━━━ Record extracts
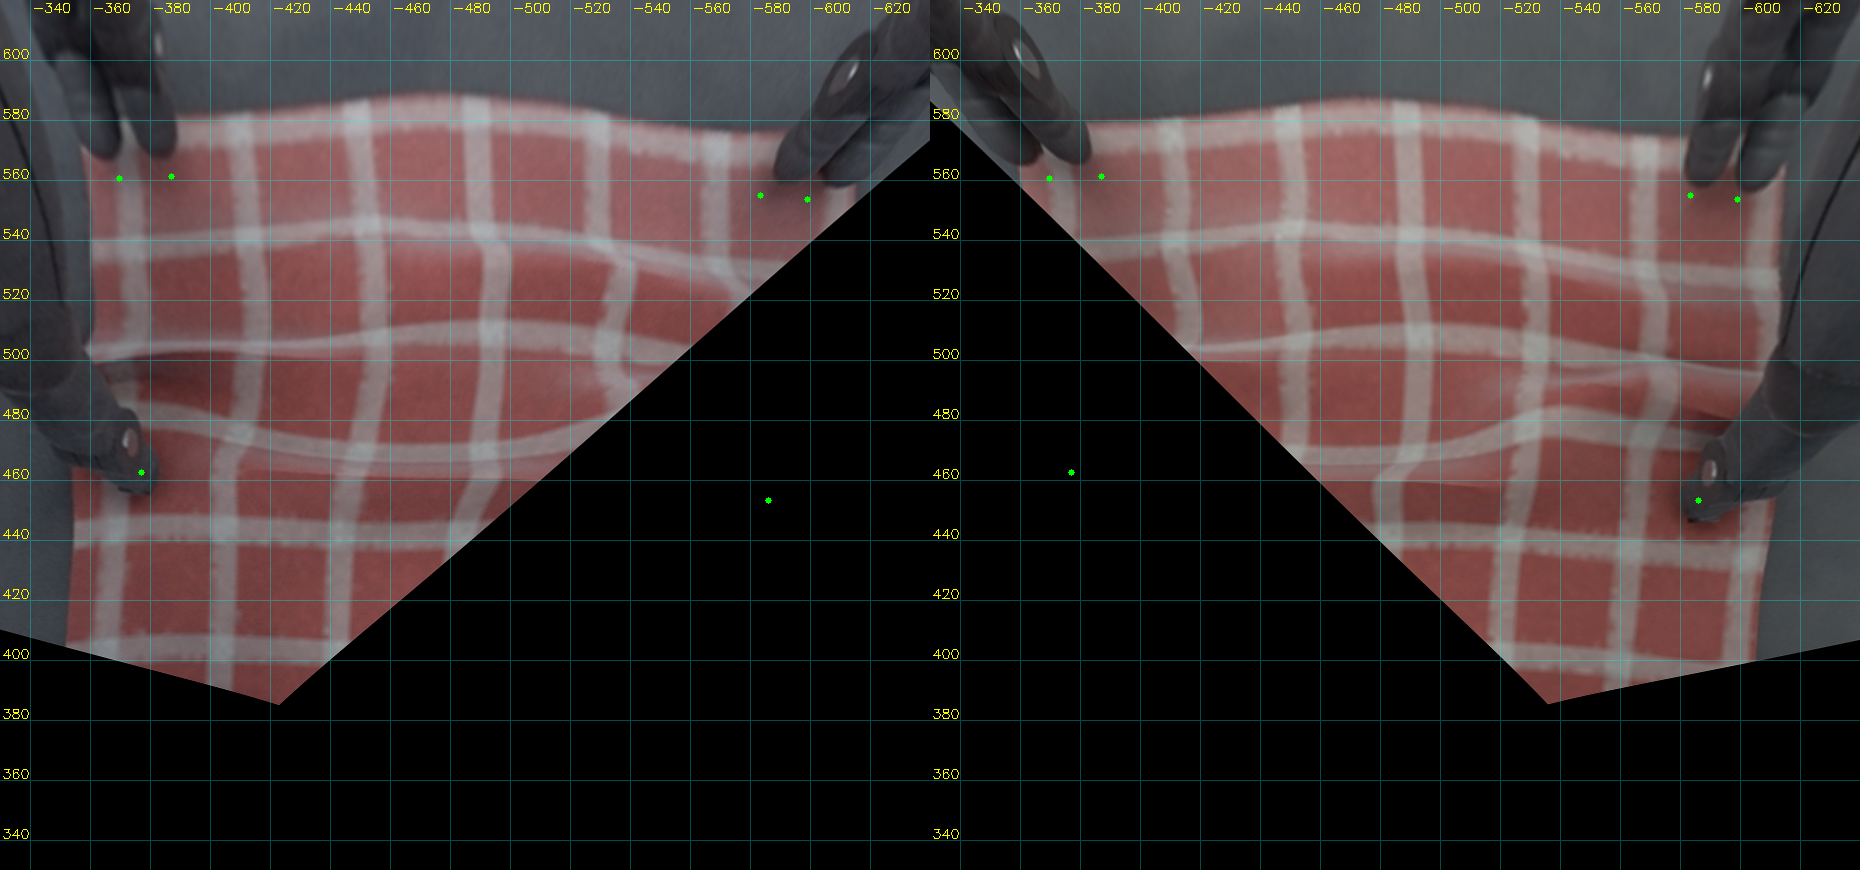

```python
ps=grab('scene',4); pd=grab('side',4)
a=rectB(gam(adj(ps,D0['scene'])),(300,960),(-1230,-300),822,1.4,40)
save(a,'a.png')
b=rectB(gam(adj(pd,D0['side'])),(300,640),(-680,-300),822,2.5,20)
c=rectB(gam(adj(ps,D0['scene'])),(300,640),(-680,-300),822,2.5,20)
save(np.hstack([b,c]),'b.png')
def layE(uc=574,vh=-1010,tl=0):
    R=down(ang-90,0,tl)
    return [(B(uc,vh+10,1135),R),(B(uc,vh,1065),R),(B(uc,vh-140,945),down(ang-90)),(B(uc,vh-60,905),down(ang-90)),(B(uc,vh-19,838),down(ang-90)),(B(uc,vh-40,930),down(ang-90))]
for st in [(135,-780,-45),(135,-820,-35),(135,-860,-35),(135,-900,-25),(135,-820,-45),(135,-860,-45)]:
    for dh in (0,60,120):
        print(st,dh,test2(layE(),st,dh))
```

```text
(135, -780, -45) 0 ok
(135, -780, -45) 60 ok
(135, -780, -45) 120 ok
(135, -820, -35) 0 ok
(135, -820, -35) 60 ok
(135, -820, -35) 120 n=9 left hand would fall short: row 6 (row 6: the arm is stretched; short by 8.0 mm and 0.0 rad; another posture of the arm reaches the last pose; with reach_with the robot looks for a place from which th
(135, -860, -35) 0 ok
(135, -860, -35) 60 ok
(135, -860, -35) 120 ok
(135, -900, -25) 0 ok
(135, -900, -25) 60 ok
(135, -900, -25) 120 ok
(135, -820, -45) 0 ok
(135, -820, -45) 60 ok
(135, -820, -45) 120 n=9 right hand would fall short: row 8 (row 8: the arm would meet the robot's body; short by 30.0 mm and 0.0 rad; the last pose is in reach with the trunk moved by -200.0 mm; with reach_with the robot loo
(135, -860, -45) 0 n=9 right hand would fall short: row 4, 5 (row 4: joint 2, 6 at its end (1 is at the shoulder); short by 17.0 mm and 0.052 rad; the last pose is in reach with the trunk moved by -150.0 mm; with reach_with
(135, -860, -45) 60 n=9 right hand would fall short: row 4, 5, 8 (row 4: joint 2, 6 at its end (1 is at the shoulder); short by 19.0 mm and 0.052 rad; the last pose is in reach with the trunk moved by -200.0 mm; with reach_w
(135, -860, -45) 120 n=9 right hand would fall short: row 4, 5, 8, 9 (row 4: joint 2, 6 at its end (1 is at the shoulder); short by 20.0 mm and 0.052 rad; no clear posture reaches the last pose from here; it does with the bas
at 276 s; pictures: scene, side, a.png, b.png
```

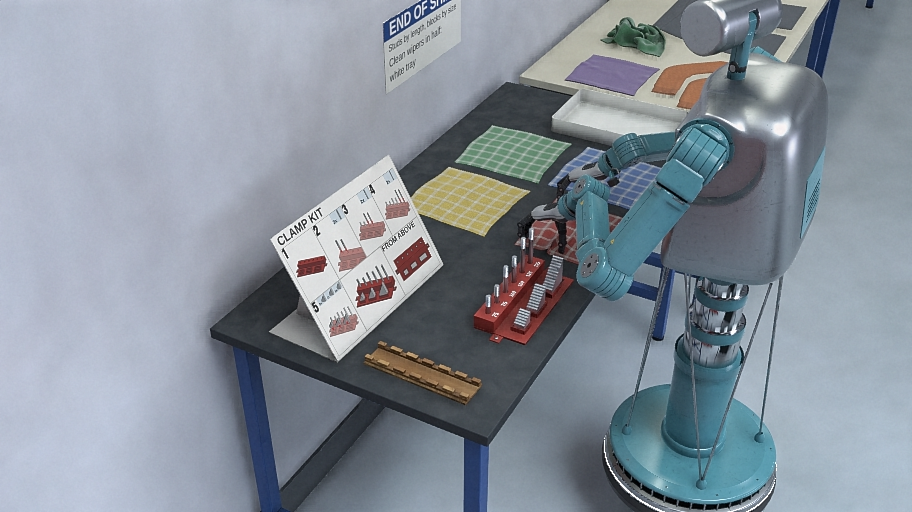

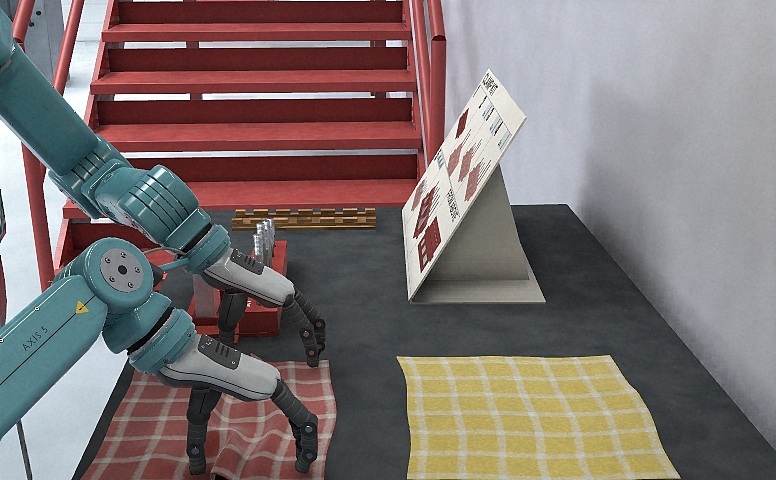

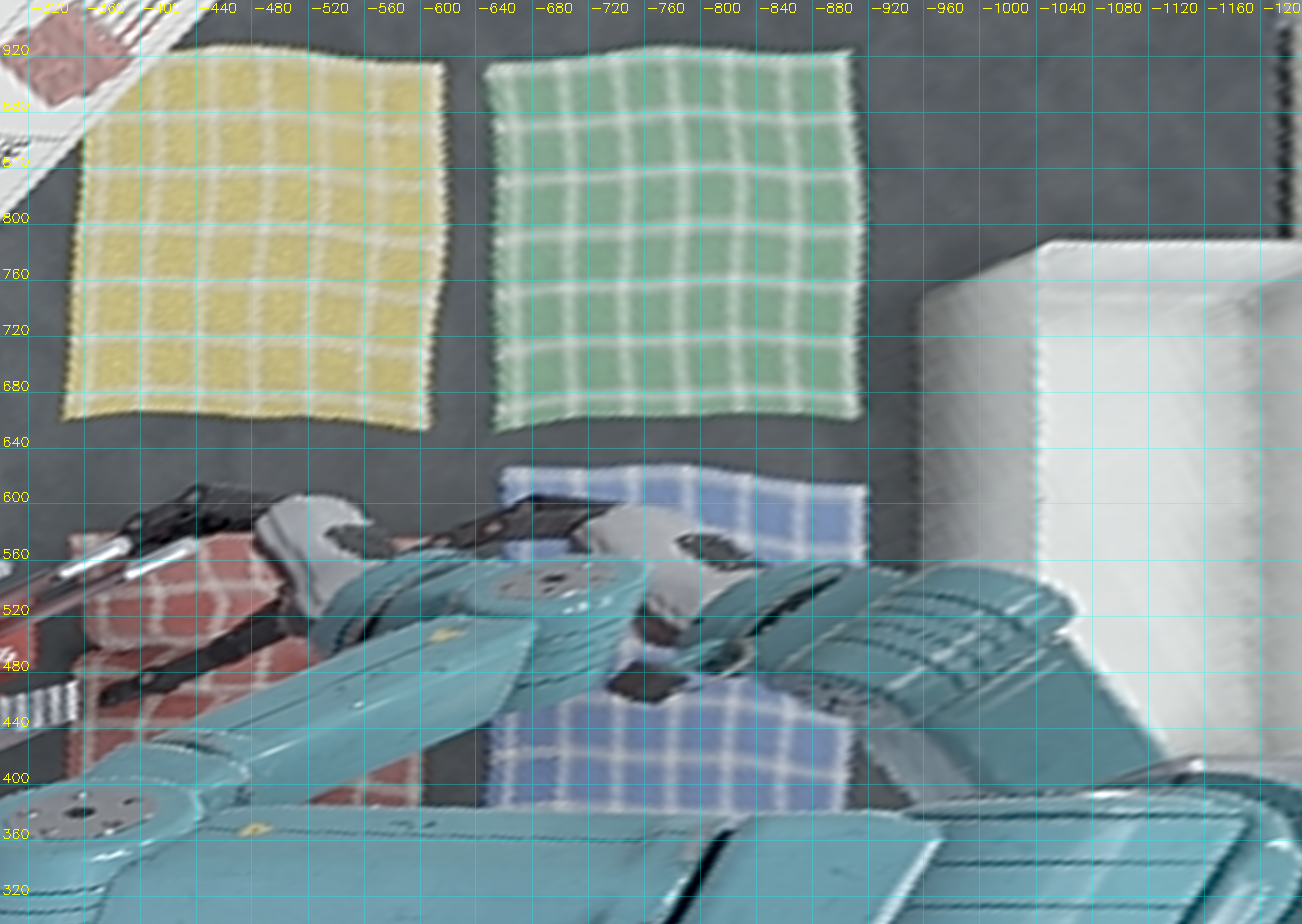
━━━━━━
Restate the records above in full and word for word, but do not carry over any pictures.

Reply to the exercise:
```python
ps=grab('scene',4); pd=grab('side',4)
a=rectB(gam(adj(ps,D0['scene'])),(300,960),(-1230,-300),822,1.4,40)
save(a,'a.png')
b=rectB(gam(adj(pd,D0['side'])),(300,640),(-680,-300),822,2.5,20)
c=rectB(gam(adj(ps,D0['scene'])),(300,640),(-680,-300),822,2.5,20)
save(np.hstack([b,c]),'b.png')
def layE(uc=574,vh=-1010,tl=0):
    R=down(ang-90,0,tl)
    return [(B(uc,vh+10,1135),R),(B(uc,vh,1065),R),(B(uc,vh-140,945),down(ang-90)),(B(uc,vh-60,905),down(ang-90)),(B(uc,vh-19,838),down(ang-90)),(B(uc,vh-40,930),down(ang-90))]
for st in [(135,-780,-45),(135,-820,-35),(135,-860,-35),(135,-900,-25),(135,-820,-45),(135,-860,-45)]:
    for dh in (0,60,120):
        print(st,dh,test2(layE(),st,dh))
```

```text
(135, -780, -45) 0 ok
(135, -780, -45) 60 ok
(135, -780, -45) 120 ok
(135, -820, -35) 0 ok
(135, -820, -35) 60 ok
(135, -820, -35) 120 n=9 left hand would fall short: row 6 (row 6: the arm is stretched; short by 8.0 mm and 0.0 rad; another posture of the arm reaches the last pose; with reach_with the robot looks for a place from which th
(135, -860, -35) 0 ok
(135, -860, -35) 60 ok
(135, -860, -35) 120 ok
(135, -900, -25) 0 ok
(135, -900, -25) 60 ok
(135, -900, -25) 120 ok
(135, -820, -45) 0 ok
(135, -820, -45) 60 ok
(135, -820, -45) 120 n=9 right hand would fall short: row 8 (row 8: the arm would meet the robot's body; short by 30.0 mm and 0.0 rad; the last pose is in reach with the trunk moved by -200.0 mm; with reach_with the robot loo
(135, -860, -45) 0 n=9 right hand would fall short: row 4, 5 (row 4: joint 2, 6 at its end (1 is at the shoulder); short by 17.0 mm and 0.052 rad; the last pose is in reach with the trunk moved by -150.0 mm; with reach_with
(135, -860, -45) 60 n=9 right hand would fall short: row 4, 5, 8 (row 4: joint 2, 6 at its end (1 is at the shoulder); short by 19.0 mm and 0.052 rad; the last pose is in reach with the trunk moved by -200.0 mm; with reach_w
(135, -860, -45) 120 n=9 right hand would fall short: row 4, 5, 8, 9 (row 4: joint 2, 6 at its end (1 is at the shoulder); short by 20.0 mm and 0.052 rad; no clear posture reaches the last pose from here; it does with the bas
at 276 s; pictures: scene, side, a.png, b.png
```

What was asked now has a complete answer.